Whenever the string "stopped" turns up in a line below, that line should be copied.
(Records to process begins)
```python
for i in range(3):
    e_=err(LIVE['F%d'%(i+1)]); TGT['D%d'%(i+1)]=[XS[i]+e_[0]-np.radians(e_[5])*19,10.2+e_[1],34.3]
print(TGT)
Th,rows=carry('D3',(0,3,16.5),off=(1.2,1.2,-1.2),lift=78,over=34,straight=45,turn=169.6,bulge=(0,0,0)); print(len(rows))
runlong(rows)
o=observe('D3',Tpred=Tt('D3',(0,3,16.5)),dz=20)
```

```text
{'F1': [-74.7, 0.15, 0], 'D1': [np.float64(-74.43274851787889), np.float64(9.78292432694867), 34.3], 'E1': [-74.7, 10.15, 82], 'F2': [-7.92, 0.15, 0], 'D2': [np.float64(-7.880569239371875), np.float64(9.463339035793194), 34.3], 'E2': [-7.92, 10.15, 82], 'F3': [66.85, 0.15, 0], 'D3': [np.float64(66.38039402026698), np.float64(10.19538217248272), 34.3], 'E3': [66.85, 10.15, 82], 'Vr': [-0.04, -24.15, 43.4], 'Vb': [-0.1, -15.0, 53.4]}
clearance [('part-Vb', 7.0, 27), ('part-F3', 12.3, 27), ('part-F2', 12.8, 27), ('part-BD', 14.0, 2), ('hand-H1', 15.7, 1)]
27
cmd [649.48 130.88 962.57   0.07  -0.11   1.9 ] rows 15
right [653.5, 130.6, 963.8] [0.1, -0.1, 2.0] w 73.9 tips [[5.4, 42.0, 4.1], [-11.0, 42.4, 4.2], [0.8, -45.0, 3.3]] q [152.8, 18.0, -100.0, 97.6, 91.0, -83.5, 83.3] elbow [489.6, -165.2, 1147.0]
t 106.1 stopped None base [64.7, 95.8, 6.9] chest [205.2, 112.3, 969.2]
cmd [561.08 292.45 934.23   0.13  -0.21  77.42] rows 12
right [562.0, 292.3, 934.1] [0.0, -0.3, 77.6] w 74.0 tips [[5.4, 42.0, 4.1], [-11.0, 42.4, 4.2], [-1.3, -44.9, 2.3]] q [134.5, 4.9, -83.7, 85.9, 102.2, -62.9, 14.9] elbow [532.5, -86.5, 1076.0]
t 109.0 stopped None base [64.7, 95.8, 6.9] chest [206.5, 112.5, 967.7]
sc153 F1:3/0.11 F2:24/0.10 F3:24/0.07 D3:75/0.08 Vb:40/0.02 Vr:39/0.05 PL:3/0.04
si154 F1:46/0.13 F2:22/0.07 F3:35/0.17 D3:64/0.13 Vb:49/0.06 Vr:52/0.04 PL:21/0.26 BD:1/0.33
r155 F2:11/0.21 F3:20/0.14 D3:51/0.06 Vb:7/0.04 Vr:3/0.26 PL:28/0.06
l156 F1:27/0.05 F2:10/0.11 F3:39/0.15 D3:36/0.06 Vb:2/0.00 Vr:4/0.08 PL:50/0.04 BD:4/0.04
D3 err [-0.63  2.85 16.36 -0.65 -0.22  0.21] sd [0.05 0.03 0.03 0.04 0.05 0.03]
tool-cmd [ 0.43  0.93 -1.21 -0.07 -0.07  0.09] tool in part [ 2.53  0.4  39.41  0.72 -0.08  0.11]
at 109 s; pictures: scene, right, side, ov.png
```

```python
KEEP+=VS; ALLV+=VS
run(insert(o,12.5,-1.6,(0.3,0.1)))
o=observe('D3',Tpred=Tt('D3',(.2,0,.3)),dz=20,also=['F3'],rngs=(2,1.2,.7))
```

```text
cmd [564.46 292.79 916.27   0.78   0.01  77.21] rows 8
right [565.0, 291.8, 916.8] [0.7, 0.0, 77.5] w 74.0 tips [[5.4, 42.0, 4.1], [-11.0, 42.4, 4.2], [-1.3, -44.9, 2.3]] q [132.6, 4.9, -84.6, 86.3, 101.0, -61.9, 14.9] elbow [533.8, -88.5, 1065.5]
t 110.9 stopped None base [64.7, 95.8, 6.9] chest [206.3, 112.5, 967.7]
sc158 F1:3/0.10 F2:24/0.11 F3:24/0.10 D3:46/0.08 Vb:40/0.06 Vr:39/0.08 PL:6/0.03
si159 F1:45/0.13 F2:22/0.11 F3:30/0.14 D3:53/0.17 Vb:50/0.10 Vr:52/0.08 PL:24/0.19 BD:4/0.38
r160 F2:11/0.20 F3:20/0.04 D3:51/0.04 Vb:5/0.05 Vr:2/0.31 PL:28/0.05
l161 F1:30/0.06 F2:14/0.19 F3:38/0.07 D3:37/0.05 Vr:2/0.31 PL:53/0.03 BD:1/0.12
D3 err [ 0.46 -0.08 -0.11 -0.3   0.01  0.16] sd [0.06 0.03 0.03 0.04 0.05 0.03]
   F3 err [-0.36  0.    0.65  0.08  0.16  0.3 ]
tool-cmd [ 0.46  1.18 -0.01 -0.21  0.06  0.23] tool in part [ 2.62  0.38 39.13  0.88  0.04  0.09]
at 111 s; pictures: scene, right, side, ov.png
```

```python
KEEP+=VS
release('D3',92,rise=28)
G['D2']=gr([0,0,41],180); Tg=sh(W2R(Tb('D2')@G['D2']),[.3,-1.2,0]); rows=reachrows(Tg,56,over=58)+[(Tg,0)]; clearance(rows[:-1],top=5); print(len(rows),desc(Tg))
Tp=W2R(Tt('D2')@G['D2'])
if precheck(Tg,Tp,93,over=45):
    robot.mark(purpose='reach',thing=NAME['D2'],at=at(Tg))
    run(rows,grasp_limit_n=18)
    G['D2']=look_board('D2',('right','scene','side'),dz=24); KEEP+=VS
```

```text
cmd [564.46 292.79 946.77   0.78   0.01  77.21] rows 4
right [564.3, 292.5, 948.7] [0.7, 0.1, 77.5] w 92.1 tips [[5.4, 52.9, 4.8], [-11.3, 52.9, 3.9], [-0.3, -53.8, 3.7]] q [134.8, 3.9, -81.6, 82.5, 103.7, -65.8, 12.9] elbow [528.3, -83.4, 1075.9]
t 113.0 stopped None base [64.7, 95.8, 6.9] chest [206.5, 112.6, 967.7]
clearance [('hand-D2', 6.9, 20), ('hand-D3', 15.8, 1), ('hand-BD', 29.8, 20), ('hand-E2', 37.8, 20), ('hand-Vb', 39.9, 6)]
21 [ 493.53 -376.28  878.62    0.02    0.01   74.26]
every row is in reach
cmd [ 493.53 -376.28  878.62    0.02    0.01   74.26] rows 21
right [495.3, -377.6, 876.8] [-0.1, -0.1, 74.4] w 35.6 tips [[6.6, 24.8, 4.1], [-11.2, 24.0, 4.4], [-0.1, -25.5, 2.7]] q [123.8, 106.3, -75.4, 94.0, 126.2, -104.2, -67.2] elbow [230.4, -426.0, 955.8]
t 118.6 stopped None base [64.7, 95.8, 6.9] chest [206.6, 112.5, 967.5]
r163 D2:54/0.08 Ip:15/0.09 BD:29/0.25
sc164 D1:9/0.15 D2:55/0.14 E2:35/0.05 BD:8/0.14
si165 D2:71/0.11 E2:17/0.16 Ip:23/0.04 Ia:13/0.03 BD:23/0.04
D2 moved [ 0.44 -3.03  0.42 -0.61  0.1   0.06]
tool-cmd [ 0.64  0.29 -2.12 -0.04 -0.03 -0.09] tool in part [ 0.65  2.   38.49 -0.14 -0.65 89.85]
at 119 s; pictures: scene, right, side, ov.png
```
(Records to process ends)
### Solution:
t 106.1 stopped None base [64.7, 95.8, 6.9] chest [205.2, 112.3, 969.2]
t 109.0 stopped None base [64.7, 95.8, 6.9] chest [206.5, 112.5, 967.7]
t 110.9 stopped None base [64.7, 95.8, 6.9] chest [206.3, 112.5, 967.7]
t 113.0 stopped None base [64.7, 95.8, 6.9] chest [206.5, 112.6, 967.7]
t 118.6 stopped None base [64.7, 95.8, 6.9] chest [206.6, 112.5, 967.5]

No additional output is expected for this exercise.